Tikriti used an Iraqi delegation traveling to Khartoum to discuss bilateral
cooperation as his "cover" for his own entry into Sudan to meet with bin
Laden and Hassan al-Turabi. The Iraqi intelligence chief and two other IIS
officers met at bin Laden's farm and discussed bin Laden's request for IIS
technical assistance in: a) making letter and parcel bombs; b) making bombs
which could be placed on aircraft and detonated by changes in barometric
pressure; and c) making false passport [sic]. Bin Laden specifically
requested that [Brigadier Salim al-Ahmed], Iraqi intelligence's premier
explosives maker--especially skilled in making car bombs--remain with him in
Sudan. The Iraqi intelligence chief instructed Salim to remain in Sudan with
bin Laden as long as required.
The analysis of those events follows:


The time of the visit from the IIS director was a few weeks
after the Khobar Towers bombing. The bombing came on the third anniversary
of a U.S. [Tomahawk missile] strike on IIS HQ (retaliation for the attempted
assassination of former President Bush in Kuwait) for which Iraqi officials
explicitly threatened retaliation.

IN ADDITION TO THE CONTACTS CLUSTERED in the mid-1990s,
intelligence reports detail a flurry of activities in early 1998 and again
in December 1998. A "former senior Iraqi intelligence officer" reported that
"the Iraqi intelligence service station in Pakistan was Baghdad's point of
contact with al Qaeda. He also said bin Laden visited Baghdad in Jan. 1998
and met with Tariq Aziz."


11. According to sensitive reporting, Saddam personally sent
Faruq Hijazi, IIS deputy director and later Iraqi ambassador to Turkey, to
meet with bin Laden at least twice, first in Sudan and later in Afghanistan
in 1999. . . .
14. According to a sensitive reporting [from] a "regular and
reliable source," [Ayman al] Zawahiri, a senior al Qaeda operative, visited
Baghdad and met with the Iraqi Vice President on 3 February 1998. The goal
of the visit was to arrange for coordination between Iraq and bin Laden and
establish camps in an-Nasiriyah and Iraqi Kurdistan under the leadership of
Abdul Aziz.

That visit came as the Iraqis intensified their defiance of the
U.N. inspection regime, known as UNSCOM, created by the cease-fire agreement
following the Gulf War.
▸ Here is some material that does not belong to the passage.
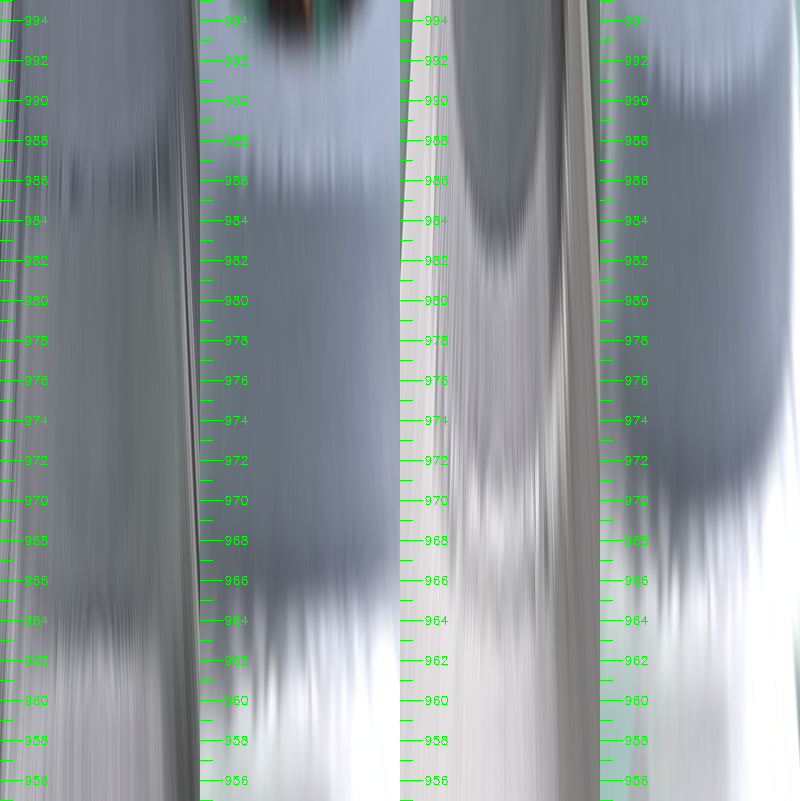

UNSCOM demanded access to Saddam's presidential
palaces that he refused to provide. As the tensions mounted, President Bill
Clinton went to the Pentagon on February 18, 1998, and prepared the nation
for war. He warned of "an unholy axis of terrorists, drug traffickers, and
organized international criminals" and said "there is no more clear example
of this threat than Saddam Hussein."

The day after this speech, according to documents unearthed in
April 2003 in the Iraqi Intelligence headquarters by journalists Mitch
Potter and Inigo Gilmore, Hussein's intelligence service wrote a memo
detailing coming meetings with a bin Laden representative traveling to
Baghdad. Each reference to bin Laden had been covered by liquid paper that,
when revealed, exposed a plan to increase cooperation between Iraq and al
Qaeda. According to that memo, the IIS agreed to pay for "all the travel and
hotel costs inside Iraq to gain the knowledge of the message from bin Laden
and to convey to his envoy an oral message from us to bin Laden." The
document set as the goal for the meeting a discussion of "the future of our
relationship with him, bin Laden, and to achieve a direct meeting with him."
The al Qaeda representative, the document went on to suggest, might provide
"a way to maintain contacts with bin Laden."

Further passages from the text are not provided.